As the chromosomes are approaching the development of egg cells or sperm, matching DNA threads are exchanged and mixed at a short distance to form a structure called “double Holidown intersection”. Then the DNA strands of this structure are cut to join the chromosomes that make up an intersection.

In males, the development of immature sperm cells and then divided immediately and distributing chromosomes to sperm. On the other hand, the egg cells that develop in the ovary of the fetus arrest their development after the transitions were formed. The immature egg cells can remain in the animation suspended for decades after birth, until they are activated to undergo ovulation.

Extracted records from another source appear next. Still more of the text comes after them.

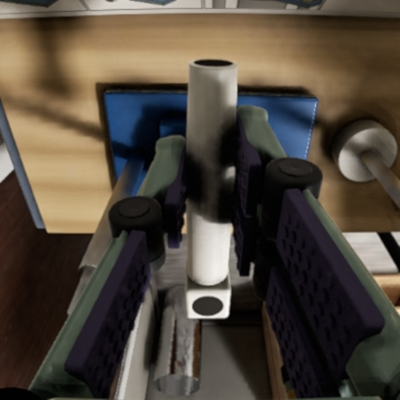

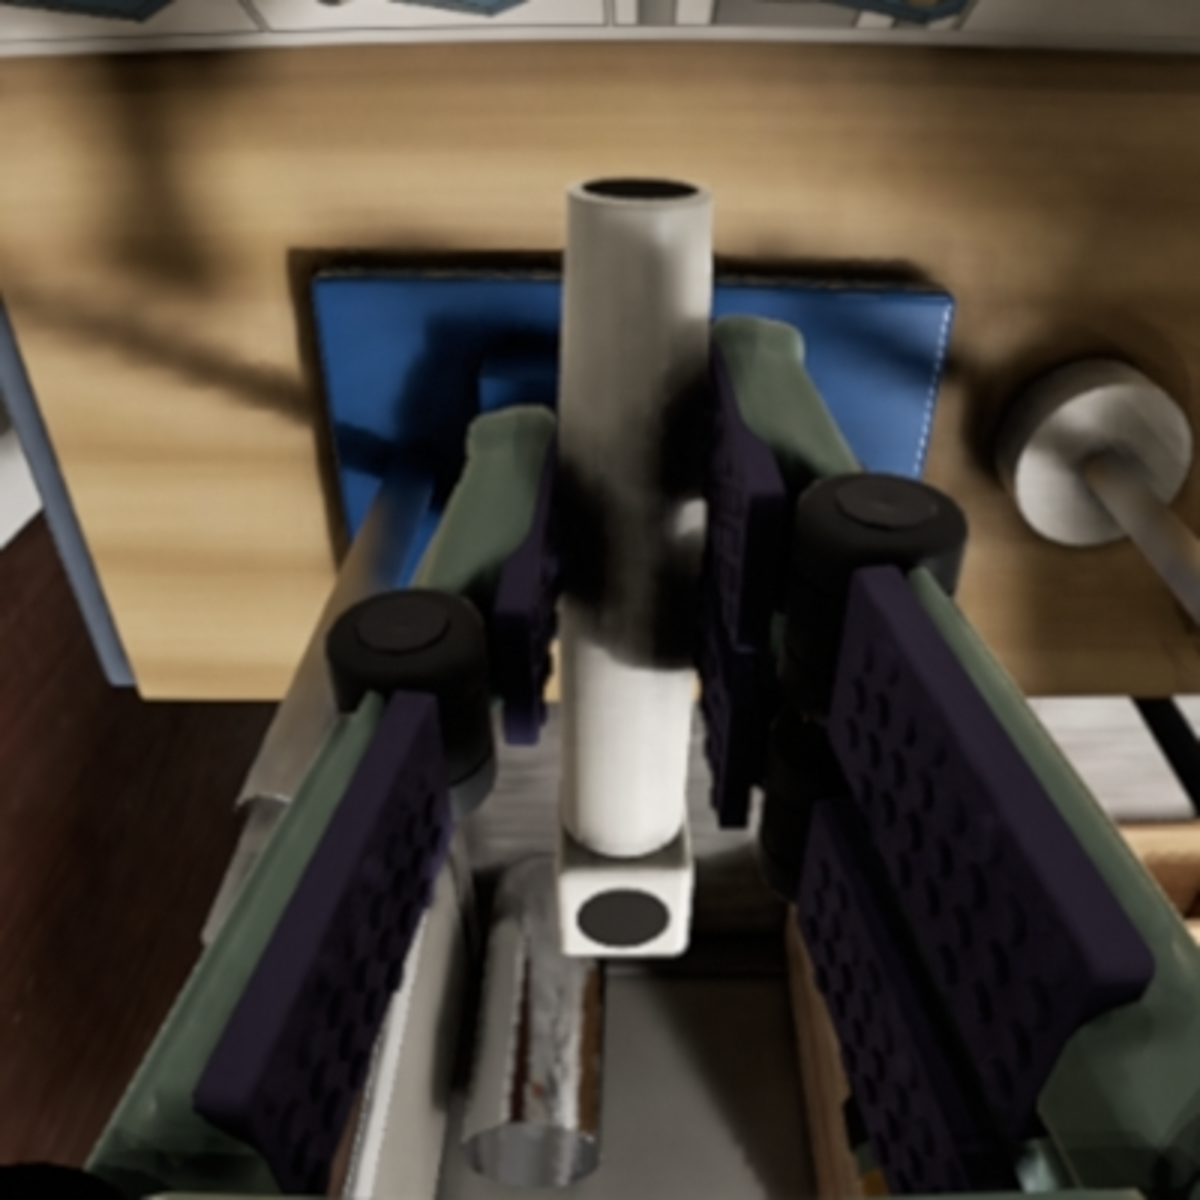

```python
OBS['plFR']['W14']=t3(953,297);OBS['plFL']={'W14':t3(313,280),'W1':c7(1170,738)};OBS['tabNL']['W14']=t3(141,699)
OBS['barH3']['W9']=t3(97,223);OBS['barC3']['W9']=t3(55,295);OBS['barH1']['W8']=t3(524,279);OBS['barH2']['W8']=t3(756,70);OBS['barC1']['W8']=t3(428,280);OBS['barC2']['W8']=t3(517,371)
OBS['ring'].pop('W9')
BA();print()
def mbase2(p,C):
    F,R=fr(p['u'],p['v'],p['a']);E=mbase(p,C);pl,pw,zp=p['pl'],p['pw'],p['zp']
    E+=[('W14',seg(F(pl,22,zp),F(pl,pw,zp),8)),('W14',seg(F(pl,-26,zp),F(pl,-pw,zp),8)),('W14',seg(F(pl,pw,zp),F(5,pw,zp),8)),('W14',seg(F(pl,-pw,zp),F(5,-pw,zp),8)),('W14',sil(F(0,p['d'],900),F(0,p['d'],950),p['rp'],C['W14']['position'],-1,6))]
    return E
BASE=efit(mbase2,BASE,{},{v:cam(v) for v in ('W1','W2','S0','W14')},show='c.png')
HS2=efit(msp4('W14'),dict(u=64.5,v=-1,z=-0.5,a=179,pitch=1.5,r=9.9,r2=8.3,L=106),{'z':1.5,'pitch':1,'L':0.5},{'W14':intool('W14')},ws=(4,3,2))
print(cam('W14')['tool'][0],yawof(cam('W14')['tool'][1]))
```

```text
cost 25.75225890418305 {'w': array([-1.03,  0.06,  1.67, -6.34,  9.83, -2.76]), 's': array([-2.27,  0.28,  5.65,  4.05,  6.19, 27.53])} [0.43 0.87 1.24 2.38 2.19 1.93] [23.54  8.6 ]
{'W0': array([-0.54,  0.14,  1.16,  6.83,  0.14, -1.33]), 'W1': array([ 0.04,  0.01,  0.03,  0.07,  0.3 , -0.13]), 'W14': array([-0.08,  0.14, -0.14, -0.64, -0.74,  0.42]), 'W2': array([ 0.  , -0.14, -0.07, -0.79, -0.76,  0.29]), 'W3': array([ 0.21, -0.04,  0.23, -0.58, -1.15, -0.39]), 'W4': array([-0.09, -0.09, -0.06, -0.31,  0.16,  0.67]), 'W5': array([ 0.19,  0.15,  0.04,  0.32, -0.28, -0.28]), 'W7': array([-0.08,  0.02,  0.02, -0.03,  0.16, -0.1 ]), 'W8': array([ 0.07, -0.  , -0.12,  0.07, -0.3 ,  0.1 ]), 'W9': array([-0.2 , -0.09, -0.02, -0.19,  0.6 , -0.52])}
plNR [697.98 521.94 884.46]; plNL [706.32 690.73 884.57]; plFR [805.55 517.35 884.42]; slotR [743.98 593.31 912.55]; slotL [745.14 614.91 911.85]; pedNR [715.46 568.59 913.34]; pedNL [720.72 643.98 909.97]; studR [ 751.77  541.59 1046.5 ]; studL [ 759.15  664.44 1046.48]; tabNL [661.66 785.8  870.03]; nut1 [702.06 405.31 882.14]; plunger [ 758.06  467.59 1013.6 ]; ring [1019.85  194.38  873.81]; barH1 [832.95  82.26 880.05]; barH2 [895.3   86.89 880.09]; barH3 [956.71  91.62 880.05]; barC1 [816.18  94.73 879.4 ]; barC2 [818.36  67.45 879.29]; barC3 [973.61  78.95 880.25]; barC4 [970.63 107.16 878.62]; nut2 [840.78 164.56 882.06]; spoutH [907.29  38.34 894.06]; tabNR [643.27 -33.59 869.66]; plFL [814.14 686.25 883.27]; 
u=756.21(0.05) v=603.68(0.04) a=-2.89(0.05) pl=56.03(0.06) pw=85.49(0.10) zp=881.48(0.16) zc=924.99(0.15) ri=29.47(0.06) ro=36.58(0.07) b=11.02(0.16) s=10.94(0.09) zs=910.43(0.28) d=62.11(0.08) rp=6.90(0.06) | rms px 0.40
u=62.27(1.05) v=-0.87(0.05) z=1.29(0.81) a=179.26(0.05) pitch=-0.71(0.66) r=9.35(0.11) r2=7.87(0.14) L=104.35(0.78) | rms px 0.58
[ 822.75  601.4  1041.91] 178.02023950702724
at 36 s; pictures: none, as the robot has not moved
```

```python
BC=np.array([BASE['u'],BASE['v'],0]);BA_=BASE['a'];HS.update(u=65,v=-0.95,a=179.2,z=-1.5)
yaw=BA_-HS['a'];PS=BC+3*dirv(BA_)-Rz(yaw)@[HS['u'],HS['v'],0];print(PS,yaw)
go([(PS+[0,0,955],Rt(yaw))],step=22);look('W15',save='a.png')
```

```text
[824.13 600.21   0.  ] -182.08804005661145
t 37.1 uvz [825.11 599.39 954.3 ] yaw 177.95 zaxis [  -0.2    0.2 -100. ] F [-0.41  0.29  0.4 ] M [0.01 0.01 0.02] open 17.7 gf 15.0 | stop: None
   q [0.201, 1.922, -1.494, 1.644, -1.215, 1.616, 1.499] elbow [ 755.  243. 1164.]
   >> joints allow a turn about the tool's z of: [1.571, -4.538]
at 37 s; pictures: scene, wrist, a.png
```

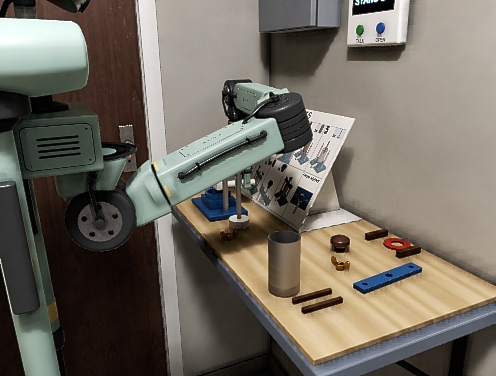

Only then the process returns to the movement: the egg cell is finally divided, and the chromosome pairs that were connected to the transitions are separated to deliver one group of chromosomes to ripe eggs. “Keeping the intersection communications over many years is a major challenge to immature egg cells,” Hunter said.

If the chromosome pairs are not connected by at least one intersection, they can lose their connection with each other, such as two people separated in a similar crowd. This leads to their separation incorrectly when the cell finally is divided, resulting in egg cells with additional or missing chromosomes. This can cause infertility, miscarriage, or genetic conditions such as Down syndrome, where the child is born with an additional copy of chromosome 21, which leads to poor perception, heart defects, hearing loss and other problems.

From yeast to humans

Hunter spent years trying to understand how transitions form and how this process could fail and cause reproductive problems. By studying this process in yeast, researchers can visualize molecular events directly due to the accuracy of the double infection intersection in simultaneous cell groups.

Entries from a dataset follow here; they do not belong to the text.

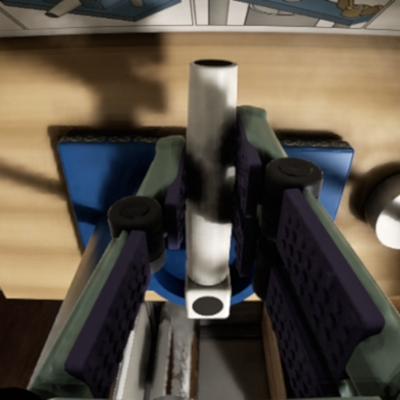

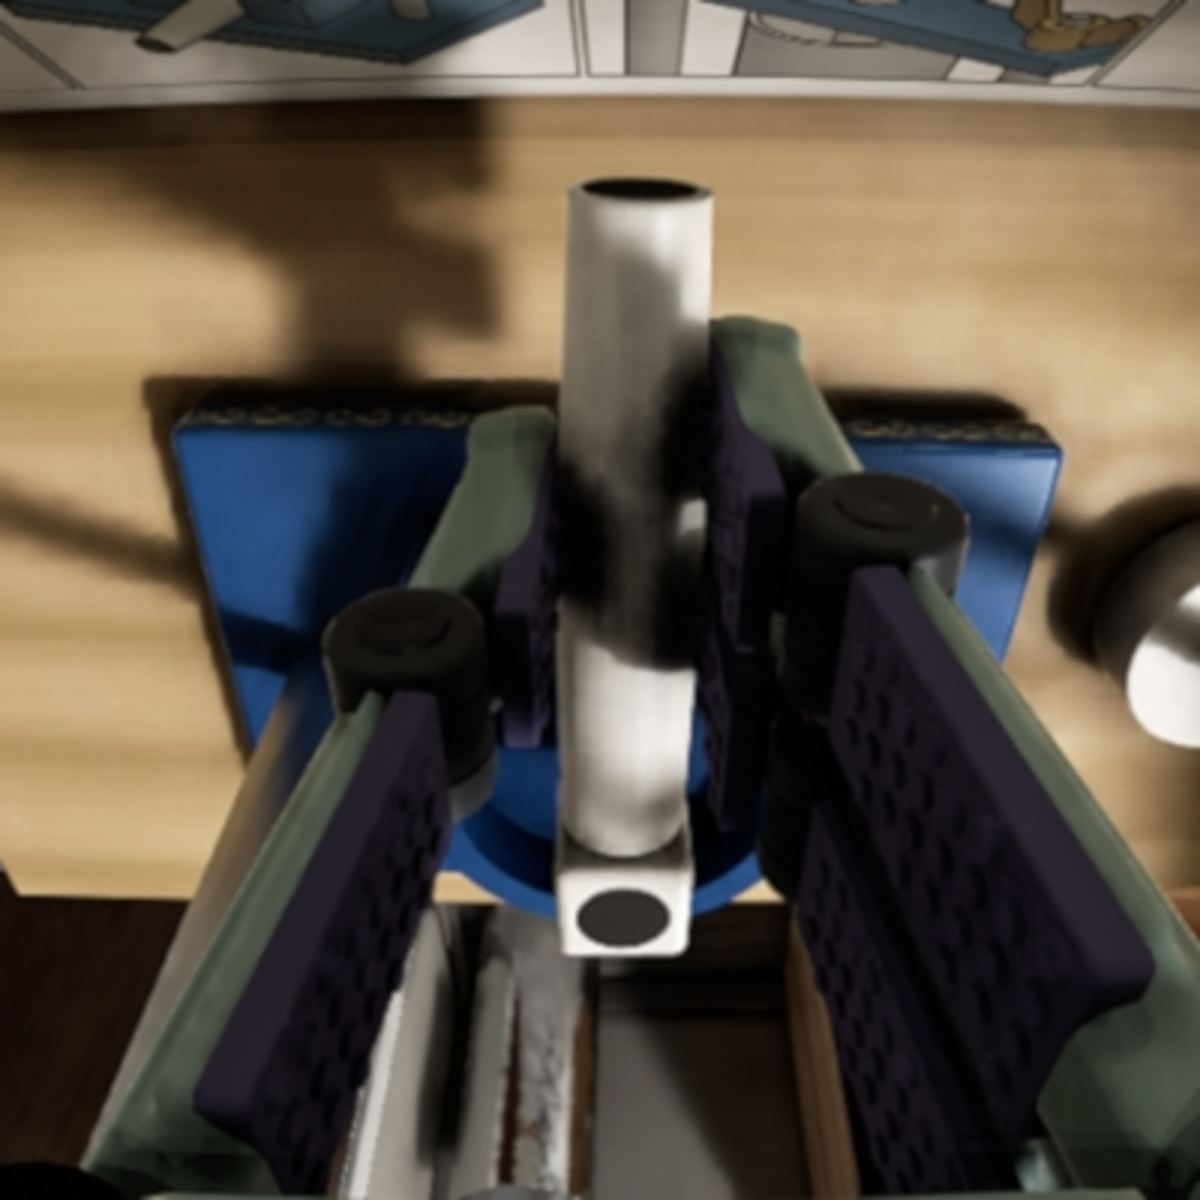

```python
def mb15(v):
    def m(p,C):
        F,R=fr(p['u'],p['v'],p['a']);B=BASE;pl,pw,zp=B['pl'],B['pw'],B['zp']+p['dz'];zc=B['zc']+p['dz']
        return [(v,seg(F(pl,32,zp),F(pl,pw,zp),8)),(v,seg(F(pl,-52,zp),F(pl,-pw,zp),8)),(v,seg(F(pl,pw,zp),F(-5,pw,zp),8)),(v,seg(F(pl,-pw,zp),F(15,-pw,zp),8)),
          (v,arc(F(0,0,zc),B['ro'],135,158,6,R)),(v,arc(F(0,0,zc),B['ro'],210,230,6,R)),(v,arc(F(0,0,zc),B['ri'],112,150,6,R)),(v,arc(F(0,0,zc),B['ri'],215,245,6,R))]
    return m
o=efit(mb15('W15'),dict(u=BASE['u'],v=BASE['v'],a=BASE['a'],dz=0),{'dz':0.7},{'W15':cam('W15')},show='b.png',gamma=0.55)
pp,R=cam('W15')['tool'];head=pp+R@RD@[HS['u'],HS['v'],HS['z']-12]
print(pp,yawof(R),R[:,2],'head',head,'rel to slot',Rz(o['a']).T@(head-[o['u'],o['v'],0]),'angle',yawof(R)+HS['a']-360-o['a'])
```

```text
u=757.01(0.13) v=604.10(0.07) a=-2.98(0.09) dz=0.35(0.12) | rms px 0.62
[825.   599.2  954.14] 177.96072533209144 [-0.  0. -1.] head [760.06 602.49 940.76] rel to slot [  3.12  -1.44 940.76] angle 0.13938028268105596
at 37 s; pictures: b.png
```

Researchers have identified dozens of proteins that connect and treat these connections. Hunter and his colleague at the time used the Bosetta Changing (Assistant Professor of Biochemistry and Molecular Genetics at the University of Virginia) a technique called “actual time genetics” to investigate the function of these proteins. With this method, they made the cells deteriorate one or more specific proteins within the structures associated with the connection. They can then analyze the DNA from these cells, to see if the connections have been resolved and whether they constitute transmission processes. In this way, they built an image in which a network of proteins work together to ensure the formation of transitions.

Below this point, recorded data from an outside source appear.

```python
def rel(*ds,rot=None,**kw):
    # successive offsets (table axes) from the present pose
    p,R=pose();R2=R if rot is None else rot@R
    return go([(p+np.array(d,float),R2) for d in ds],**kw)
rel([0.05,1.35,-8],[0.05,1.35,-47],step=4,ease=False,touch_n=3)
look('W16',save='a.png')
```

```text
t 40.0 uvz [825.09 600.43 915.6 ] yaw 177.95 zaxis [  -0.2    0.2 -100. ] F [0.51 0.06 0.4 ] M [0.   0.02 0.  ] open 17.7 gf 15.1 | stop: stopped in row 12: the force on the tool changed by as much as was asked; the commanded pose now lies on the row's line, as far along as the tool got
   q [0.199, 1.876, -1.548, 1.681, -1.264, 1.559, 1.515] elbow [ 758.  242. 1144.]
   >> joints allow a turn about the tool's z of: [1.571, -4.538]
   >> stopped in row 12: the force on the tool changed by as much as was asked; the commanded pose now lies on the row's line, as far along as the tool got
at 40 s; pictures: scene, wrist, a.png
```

“This strategy allowed us to answer a question that was not previously possible,” Hunter said.

They have identified the main proteins such as cohesion that prevents an enzyme called the STR complex (or a blaming complex in humans) from inappropriately dismantling the links before they can form transitions.

“They are protecting the double Holiday intersection,” Hunter said. “This is a major discovery.”

This continuous research project in yeast is widely related to human reproduction because the process has changed very little during development. Failure to protect the intersections of double additions may be associated with fertility problems in humans.

In addition to Tang, postponed doctorate, seven university students at the College of Biological Sciences at the University of California, Davis contributed to this work, including Jennifer Ko, Mohamed Boubhisynzadeh, Emerad Naguin, Natalie Leo, Christopher Ma, Hanio Le Lee.

Among the additional authors on the paper Sarah Hariri, Regeina Bon and John E McCarthy, all members of Hunter Laboratory.

Hunter’s research is funded by the National Health Institutes and Howard Hughes Medical Institute. His work also received funding from the comprehensive UC Davis Cancer Center, the American Cancer Society, the Cancer Research Research Foundation, and the Damon Runyon Cancer Foundation.

Hunter’s research on intersection and repharging is used as advanced scientific facilities in the primary protein facility for the university, the microbiology of MCB light, the genome center, the mouse biology program, and the comprehensive cancer center.